The Aftermarket Air Intake Story, Part 2

Aftermarket air intakes are looked at as being a win-win modification on cars. In many cases people get one because its a cheap way to get this extra imaginary oomph. The biggest advantage would be the noise & less maintenance.

Another discussion about air intakes have spawned on evolve.ae after watching the following video:

I have been testing layouts with Short Ram intakes for two years now on my current naturally aspirated ride. I already documented my experiences in this post. Most of the time there wasn’t any significant power gain; at moments power & fuel economy reduced. Apparently the main reason to that is due to poorly laying out the intake’s filter location, ventilation hose, etc.

The real conclusion is in order to get the best gains you need to discover the perfect layout to allow for efficient air-flow, air temperature & blow-by ventilation. The Nissan Skyline in the above video is turbo charged and the power gains are insignificant with forced induction applications since the turbo-charger does all the induction work.

What encouraged me to go for an air intake upgrade, in the first place, was an article in the August 2003 issue of Turbo & Hi-Tech Performance magazine. The article featured a Honda Integra project with a goal to bump up the Integra’s stock power output of 160 horsepower to 200 horsepower without using forced induction while managing to pass emission tests. This was meant to be achieved by simply relying on intake, exhaust and chip tuning.

The article included performance charts, from dyno runs, comparing the engine’s power output after each modification was installed; most notable was the massive gain of 10 horsepower from theAEM cold air intake. I am not sure how it was managed but the guys who worked on the project were impressed themselves. I doubt such figures can be achieved in our super hot summer weather out of an air intake.

The first graph shows a peak output of 161.2 hp and 125.1 lb-ft of torque in stock trim. The second graph below shows a peak output of 171.3 hp and 130.5 lb-ft of torque after the AEM cold air intake was installed.

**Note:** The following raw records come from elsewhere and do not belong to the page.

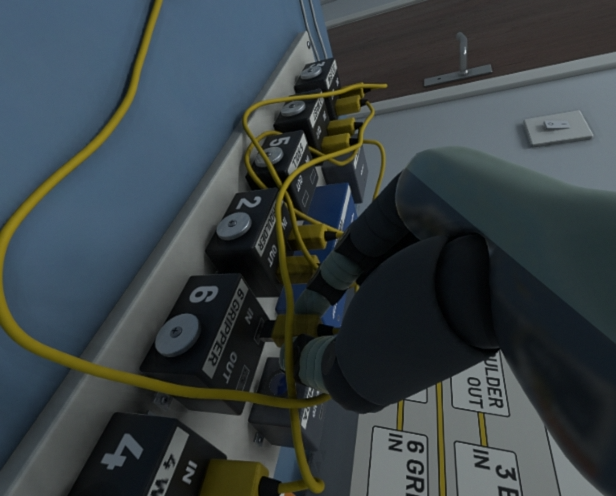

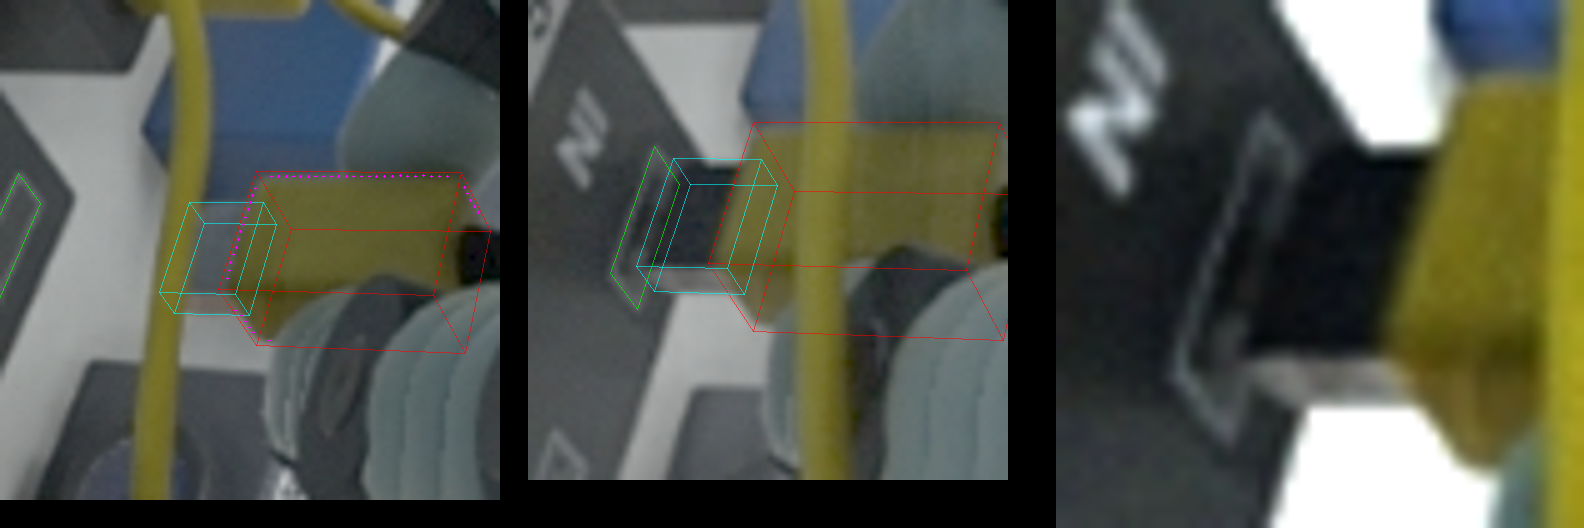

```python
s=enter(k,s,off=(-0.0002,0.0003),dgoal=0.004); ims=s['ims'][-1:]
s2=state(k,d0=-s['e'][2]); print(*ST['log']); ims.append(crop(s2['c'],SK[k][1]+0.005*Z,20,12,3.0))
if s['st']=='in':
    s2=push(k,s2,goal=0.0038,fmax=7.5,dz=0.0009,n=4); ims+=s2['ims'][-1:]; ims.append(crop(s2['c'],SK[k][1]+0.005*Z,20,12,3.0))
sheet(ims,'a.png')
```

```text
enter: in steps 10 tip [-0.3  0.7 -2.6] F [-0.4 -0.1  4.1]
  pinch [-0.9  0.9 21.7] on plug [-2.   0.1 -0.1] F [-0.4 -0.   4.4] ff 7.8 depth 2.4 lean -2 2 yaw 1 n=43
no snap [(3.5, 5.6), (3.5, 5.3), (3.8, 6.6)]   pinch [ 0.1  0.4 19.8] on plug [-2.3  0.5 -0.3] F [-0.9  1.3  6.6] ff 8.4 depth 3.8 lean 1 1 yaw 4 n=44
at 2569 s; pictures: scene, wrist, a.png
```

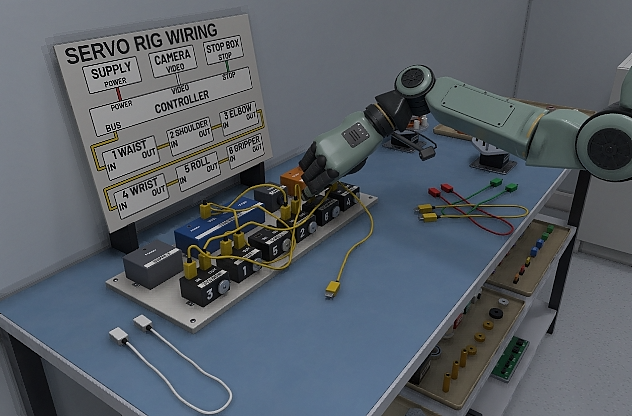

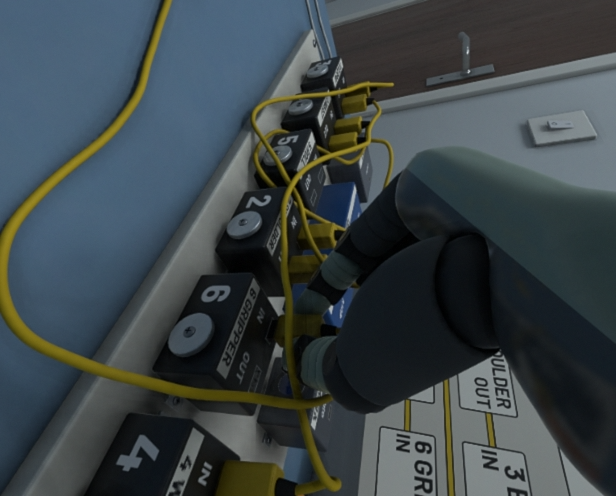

Well, the verdict would be as follows: tuning garages exist for a reason and most of them should know how to eliminate such restrictions; allowing you to make the best out of your hard earned money. Still this is one discussion that will not simply end; lots of cars out there come with a huge variety of layouts, systems and will react differently to aftermarket setups.

Finally, it is always important to learn as much as you can about any performance modification you intend to install on your vehicle; I personally learned the long hard way and I failed to achieve any proper power gains but I still want to experiment a little bit more as soon as this hell of a summer comes to an end.